Borro Paolo, Ziola Sebastiano, Pasta Andrea, Trombini Marco, Labanca Sara, Marenco Simona, Solarna David, Pisciotta Livia, Baldissarro Isabella, Picciotto Antonino, Dellepiane Silvana
Gastroenterology Unit, Department of Internal Medicine, IRCCS Ospedale Policlinico San Martino, University of Genoa, Genoa, Italy.
Gastroenterology Unit, Department of Internal Medicine, IRCCS Ospedale Policlinico San Martino, University of Genoa, Genoa, Italy.
Ultrasound Med Biol. 2021 Apr;47(4):947-959. doi: 10.1016/j.ultrasmedbio.2020.12.015. Epub 2021 Jan 13.

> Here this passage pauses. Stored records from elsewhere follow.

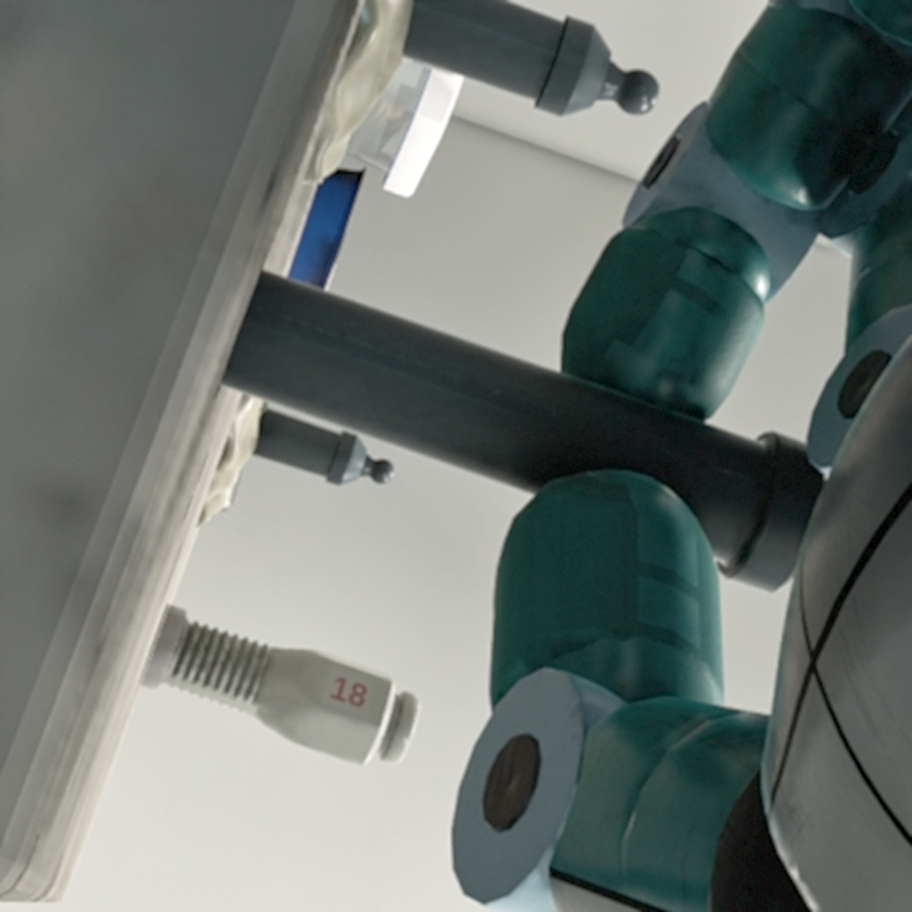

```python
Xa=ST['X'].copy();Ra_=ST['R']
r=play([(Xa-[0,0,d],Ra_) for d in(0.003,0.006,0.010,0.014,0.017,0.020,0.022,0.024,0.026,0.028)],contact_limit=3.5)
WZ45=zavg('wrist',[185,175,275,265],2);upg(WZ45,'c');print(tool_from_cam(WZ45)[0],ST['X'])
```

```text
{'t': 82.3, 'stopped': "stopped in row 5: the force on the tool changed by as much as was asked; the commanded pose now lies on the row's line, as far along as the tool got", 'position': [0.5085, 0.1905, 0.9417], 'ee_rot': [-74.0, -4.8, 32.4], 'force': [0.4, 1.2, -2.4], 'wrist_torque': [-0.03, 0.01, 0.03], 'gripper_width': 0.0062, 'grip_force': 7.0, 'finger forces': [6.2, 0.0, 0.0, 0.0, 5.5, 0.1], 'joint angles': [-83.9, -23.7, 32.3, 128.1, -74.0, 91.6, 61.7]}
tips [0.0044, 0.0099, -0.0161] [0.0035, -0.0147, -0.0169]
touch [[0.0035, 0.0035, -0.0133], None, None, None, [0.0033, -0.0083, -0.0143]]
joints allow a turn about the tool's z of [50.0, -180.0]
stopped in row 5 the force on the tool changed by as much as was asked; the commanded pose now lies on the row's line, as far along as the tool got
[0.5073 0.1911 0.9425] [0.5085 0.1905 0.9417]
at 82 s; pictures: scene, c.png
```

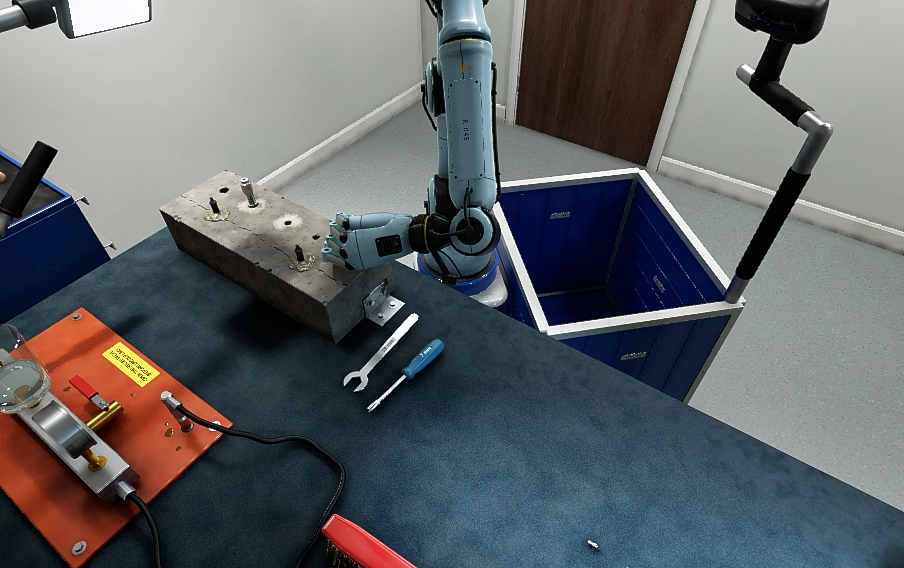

The aim of this study was to identify a method for staging hepatic fibrosis using a non-invasive, rapid and inexpensive technique based on ultrasound morphologic hepatic features. A total of 215 patients with different liver diseases underwent B-mode (2-D brightness mode) ultrasonography, vibration-controlled transient elastography, 2-D shear wave elastography and measurement of the controlled attenuation parameter with transient elastography. B-Mode images of the anterior margin of the left lobe were obtained and processed with automatic Genoa Line Quantification (GLQ) software based on a neural network for staging liver fibrosis. The accuracy of GLQ was 90.6% during model training and 78.9% in 38 different patients with concordant elastometric measures. Receiver operating characteristic curve analysis of GLQ performance using vibration-controlled transient elastography as a reference yielded areas under the curves of 0.851 for F ≥ F1, 0.793 for F ≥ F2, 0.784 for F ≥ F3 and 0.789 for F ≥ F4. GLQ has the potential to be a rapid, easy-to-perform and tolerable method in the staging of liver fibrosis.
本研究的目的是确定一种基于超声肝脏形态学特征的非侵入性、快速且廉价的肝纤维化分期方法。共有215例不同肝病患者接受了B型(二维亮度模式)超声检查、振动控制瞬时弹性成像、二维剪切波弹性成像以及使用瞬时弹性成像测量控制衰减参数。获取左叶前缘的B型图像,并使用基于神经网络的自动热那亚线量化(GLQ)软件进行处理,以对肝纤维化进行分期。在模型训练期间,GLQ的准确率为90.6%,在38例具有一致弹性测量结果的不同患者中为78.9%。以振动控制瞬时弹性成像为参考,对GLQ性能进行受试者操作特征曲线分析,F≥F1时曲线下面积为0.851,F≥F2时为0.793,F≥F3时为0.784,F≥F4时为0.789。GLQ有可能成为一种快速、易于操作且可耐受的肝纤维化分期方法。